Mentre lo sforzo ossidativo è un meccanismo tossicologico comunemente citato, i metodi convenzionali di studiarlo soffrono di una serie di difetti, tra cui la distruzione del campione, introduzione di potenziali artefatti e una mancanza di specificità per il reattivo specie in questione. Così, c’è un bisogno attuale nel campo della tossicologia per i metodi non distruttivi, sensibili e specifici che può essere utilizzato per osservare e quantificare perturbazioni redox intracellulare, più comunemente indicati come stress ossidativo. Qui, presentiamo un metodo per l’utilizzo di due sensori fluorogenic geneticamente codificati, roGFP2 e HyPer, di essere usato negli studi di formazione immagine di cellule vive per osservare risposte ossidativa indotto da xenobiotici. roGFP2 equilibra con il potenziale redox del glutatione (GSHdi E), mentre HyPer rileva direttamente il perossido di idrogeno (H2O2). Entrambi i sensori possono essere espressi in vari tipi cellulari tramite transfezione o trasduzione e possono essere mirati a specifici compartimenti cellulari. La cosa più importante, microscopia di vivere-cella utilizzando questi sensori offre alta risoluzione spaziale e temporale che non è possibile utilizzare i metodi convenzionali. Cambiamenti dell’intensità di fluorescenza monitorati a 510 nm serve come la lettura per entrambi i sensori fluorogenic geneticamente codificato quando eccitato in sequenza da 404 nm e 488 nm luce. Questa proprietà rende entrambi sensori raziometrici, eliminando gli elementi comuni di microscopia e la correzione per le differenze nell’espressione di sensore tra le celle. Questa metodologia può essere applicata attraverso una varietà di piattaforme fluorometriche capace di emozionante e raccolta delle emissioni alle lunghezze d’onda prescritte, che lo rende adatto per l’utilizzo con sistemi di imaging confocale microscopia convenzionale grandangolari e piastra lettori. Entrambi i sensori fluorogenic codificato geneticamente sono stati utilizzati in una varietà di tipi cellulari e studi tossicologici per monitorare cellulare EGSH e H2O2 generazione in tempo reale. Qui delineato è un metodo standard che è ampiamente adattabile su tipi cellulari e fluorometriche piattaforme per l’applicazione di roGFP2 e HyPer nelle cellule vive valutazioni tossicologiche dello sforzo ossidativo.

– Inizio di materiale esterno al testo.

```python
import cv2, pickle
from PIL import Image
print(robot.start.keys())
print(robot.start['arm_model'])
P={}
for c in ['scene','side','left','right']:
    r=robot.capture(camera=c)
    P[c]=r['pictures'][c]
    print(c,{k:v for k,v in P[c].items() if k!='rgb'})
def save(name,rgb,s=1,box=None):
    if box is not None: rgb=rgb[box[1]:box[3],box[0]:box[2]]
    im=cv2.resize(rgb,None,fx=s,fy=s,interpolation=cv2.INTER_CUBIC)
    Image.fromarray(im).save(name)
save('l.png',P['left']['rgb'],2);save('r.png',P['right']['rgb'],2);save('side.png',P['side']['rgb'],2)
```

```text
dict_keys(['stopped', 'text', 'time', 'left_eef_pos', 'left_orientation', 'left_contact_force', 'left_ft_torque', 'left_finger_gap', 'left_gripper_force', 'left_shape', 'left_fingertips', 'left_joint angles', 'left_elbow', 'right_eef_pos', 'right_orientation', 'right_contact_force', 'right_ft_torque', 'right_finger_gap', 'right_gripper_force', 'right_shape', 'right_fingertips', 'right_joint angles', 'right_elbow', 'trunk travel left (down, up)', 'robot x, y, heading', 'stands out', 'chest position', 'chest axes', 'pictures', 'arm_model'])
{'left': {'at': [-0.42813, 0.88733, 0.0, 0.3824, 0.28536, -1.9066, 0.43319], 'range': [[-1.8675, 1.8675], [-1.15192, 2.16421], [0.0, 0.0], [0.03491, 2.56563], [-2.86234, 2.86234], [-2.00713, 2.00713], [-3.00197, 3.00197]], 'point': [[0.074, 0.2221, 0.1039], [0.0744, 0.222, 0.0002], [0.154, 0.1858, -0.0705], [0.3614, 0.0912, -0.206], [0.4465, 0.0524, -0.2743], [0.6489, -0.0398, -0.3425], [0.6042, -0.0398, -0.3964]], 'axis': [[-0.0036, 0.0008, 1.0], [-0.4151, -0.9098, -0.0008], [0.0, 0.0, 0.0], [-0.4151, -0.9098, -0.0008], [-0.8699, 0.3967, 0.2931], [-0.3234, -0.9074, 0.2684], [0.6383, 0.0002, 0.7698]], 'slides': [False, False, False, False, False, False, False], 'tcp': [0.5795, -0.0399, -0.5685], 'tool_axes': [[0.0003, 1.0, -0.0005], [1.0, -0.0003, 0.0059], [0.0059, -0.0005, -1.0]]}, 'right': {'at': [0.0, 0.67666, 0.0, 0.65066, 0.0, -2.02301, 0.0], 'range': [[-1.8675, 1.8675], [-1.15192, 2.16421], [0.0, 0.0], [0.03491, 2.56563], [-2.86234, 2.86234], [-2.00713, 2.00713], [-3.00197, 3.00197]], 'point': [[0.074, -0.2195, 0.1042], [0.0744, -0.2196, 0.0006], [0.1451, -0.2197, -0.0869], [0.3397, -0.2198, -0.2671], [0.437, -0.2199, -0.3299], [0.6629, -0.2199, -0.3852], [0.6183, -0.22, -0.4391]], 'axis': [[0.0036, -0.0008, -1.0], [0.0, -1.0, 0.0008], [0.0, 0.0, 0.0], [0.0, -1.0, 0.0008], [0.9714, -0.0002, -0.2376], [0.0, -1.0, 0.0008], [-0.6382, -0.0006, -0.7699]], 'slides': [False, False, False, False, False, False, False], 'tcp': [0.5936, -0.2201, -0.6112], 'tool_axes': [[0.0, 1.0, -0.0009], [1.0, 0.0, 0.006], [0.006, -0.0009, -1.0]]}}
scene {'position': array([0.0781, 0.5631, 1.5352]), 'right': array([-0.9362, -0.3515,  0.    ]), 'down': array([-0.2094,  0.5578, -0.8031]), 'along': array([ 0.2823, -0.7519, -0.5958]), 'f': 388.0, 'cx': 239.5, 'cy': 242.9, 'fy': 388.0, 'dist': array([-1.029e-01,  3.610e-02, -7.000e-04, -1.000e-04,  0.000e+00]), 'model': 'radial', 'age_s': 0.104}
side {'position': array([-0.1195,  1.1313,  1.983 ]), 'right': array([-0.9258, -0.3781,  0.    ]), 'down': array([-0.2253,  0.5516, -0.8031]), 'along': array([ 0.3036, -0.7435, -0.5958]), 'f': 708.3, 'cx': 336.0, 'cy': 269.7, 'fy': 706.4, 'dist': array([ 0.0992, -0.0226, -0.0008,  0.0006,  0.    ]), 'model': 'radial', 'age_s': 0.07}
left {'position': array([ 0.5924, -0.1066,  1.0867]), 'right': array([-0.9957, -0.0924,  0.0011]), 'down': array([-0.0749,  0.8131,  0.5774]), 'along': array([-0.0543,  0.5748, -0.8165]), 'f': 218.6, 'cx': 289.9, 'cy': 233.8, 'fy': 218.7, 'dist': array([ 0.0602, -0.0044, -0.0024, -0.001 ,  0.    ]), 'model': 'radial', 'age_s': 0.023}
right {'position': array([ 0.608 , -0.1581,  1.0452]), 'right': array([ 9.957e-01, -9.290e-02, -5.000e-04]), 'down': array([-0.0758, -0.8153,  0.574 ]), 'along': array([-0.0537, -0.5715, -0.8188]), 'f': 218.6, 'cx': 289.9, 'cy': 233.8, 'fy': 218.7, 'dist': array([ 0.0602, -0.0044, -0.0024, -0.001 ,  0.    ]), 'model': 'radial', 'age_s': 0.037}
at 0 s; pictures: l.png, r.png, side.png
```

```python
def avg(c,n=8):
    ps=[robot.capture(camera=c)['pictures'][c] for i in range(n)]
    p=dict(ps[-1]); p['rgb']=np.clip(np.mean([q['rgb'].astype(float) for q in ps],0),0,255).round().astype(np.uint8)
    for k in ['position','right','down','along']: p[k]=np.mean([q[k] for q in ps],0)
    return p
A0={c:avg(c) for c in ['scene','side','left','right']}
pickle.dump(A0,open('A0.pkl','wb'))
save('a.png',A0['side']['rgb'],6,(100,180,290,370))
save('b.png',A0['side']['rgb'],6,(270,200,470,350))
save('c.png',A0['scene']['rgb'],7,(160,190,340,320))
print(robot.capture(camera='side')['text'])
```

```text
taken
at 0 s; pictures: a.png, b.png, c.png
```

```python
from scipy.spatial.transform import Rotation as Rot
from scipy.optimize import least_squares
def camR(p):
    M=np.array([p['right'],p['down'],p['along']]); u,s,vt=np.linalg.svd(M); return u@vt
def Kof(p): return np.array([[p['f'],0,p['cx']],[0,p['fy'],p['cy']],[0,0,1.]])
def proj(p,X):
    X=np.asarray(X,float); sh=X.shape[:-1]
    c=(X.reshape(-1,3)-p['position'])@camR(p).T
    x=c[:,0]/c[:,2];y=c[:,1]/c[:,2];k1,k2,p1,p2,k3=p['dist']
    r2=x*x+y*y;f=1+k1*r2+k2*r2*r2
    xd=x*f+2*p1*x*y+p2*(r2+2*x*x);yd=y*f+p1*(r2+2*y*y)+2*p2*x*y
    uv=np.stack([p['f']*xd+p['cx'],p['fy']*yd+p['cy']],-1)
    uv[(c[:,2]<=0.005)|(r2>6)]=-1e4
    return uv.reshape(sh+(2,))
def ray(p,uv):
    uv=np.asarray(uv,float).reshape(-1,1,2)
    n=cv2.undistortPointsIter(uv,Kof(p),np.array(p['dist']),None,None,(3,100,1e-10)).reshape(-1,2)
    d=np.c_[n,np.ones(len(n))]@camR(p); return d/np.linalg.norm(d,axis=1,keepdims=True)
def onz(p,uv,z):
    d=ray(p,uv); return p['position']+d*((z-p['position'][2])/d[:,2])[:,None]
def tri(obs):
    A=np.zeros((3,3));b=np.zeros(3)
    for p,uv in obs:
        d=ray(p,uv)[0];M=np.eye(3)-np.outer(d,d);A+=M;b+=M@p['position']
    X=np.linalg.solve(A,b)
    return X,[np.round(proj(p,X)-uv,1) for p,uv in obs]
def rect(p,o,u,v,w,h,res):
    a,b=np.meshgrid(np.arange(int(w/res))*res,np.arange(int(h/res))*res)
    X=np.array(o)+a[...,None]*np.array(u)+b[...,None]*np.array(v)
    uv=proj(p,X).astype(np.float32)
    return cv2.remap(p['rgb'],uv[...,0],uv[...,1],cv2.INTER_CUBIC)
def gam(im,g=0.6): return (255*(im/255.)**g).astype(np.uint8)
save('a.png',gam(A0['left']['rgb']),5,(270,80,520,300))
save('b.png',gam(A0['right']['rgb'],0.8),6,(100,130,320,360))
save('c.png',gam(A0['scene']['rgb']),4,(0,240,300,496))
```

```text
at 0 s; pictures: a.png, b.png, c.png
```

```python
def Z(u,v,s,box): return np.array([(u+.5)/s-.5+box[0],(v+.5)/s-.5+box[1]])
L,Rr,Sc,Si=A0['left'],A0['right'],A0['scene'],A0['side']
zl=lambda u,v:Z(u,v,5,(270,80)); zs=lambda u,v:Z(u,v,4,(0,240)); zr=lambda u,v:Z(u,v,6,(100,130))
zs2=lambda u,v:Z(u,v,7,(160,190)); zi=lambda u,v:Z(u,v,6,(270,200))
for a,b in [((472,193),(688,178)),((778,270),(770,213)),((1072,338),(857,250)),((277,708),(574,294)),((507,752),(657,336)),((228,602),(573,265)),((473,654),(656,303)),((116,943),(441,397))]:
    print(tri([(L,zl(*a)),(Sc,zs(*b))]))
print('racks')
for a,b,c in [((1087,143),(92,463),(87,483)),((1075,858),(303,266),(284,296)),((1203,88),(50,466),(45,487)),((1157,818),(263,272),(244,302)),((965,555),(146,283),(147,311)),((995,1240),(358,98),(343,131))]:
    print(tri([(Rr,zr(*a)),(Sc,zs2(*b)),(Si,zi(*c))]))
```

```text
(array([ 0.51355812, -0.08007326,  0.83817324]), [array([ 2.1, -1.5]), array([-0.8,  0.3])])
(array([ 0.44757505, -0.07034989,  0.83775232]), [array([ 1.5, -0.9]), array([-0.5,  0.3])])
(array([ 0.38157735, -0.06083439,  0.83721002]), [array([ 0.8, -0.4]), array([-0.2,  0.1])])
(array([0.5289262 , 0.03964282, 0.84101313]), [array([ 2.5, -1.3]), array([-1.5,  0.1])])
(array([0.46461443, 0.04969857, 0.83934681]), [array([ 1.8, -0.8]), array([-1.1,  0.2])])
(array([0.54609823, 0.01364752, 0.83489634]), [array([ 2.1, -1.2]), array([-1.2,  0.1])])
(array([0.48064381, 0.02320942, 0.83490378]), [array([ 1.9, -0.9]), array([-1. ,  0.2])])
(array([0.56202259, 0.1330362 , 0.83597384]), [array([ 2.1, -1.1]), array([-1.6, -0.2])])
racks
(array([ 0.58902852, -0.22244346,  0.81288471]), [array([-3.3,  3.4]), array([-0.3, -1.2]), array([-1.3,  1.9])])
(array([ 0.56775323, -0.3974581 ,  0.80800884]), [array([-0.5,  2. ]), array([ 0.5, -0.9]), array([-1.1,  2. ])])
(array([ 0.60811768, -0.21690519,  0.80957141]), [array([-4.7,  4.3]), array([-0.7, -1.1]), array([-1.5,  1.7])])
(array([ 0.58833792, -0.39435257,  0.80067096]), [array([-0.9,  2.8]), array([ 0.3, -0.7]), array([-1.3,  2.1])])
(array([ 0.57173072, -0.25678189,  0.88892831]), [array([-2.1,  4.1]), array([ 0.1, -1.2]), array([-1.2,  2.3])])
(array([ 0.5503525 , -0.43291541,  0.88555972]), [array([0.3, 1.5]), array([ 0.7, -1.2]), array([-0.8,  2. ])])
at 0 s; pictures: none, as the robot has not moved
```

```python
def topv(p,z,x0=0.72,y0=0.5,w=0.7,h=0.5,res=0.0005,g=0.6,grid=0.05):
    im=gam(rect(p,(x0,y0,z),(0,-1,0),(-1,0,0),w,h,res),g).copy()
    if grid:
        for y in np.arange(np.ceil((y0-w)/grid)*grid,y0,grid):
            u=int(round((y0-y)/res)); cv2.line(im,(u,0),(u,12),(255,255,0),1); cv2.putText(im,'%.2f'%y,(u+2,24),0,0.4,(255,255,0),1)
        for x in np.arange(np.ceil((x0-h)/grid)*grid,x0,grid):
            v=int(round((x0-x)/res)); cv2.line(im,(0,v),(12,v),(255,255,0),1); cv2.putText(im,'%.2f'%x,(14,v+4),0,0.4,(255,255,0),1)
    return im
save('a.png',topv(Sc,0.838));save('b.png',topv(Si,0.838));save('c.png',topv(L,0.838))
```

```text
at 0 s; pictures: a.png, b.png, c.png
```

Il termine “stress ossidativo” è spesso citato come un meccanismo in tossicologia, eppure è raramente questo termine descritto in particolare. Lo stress ossidativo può riferirsi a diversi processi intracellulari, inclusa la generazione di specie reattive dell’ossigeno, danni causati dai radicali liberi, l’ossidazione di molecole antiossidanti, e anche l’attivazione di specifiche di segnalazione a cascata. Un’ampia gamma di contaminanti ambientali1,2 e3,di agenti farmaceutici4 sono stati documentati per indurre stress ossidativo sia agendo direttamente il composto xenobiotici in sé5 ,6 o secondariamente dalla produzione di specie ossidanti come parte di una risposta cellulare7,8,9,10. È quindi di grande interesse in tossicologia accuratamente osservare e caratterizzare i processi ossidativi che portano a risultati negativi. I metodi convenzionali di misurazione dello stress ossidativo coinvolgono identificazione di biomolecole ossidato11,12,13,14,15 o antiossidanti16 ,17,18,19,20, o la misura diretta delle specie reattive stessi21,22,23, 24. Tuttavia, questi metodi richiedono in genere la rottura cellulare, che spesso consuma il campione, Elimina la risoluzione spaziale e potenzialmente introduce artefatti25. Lo sviluppo di metodi più sensibili e specifici per la rilevazione di specie ossidanti e indicatori dello sforzo ossidativo è ampiamente applicabile per l’indagine degli effetti avversi dell’esposizione degli xenobiotici.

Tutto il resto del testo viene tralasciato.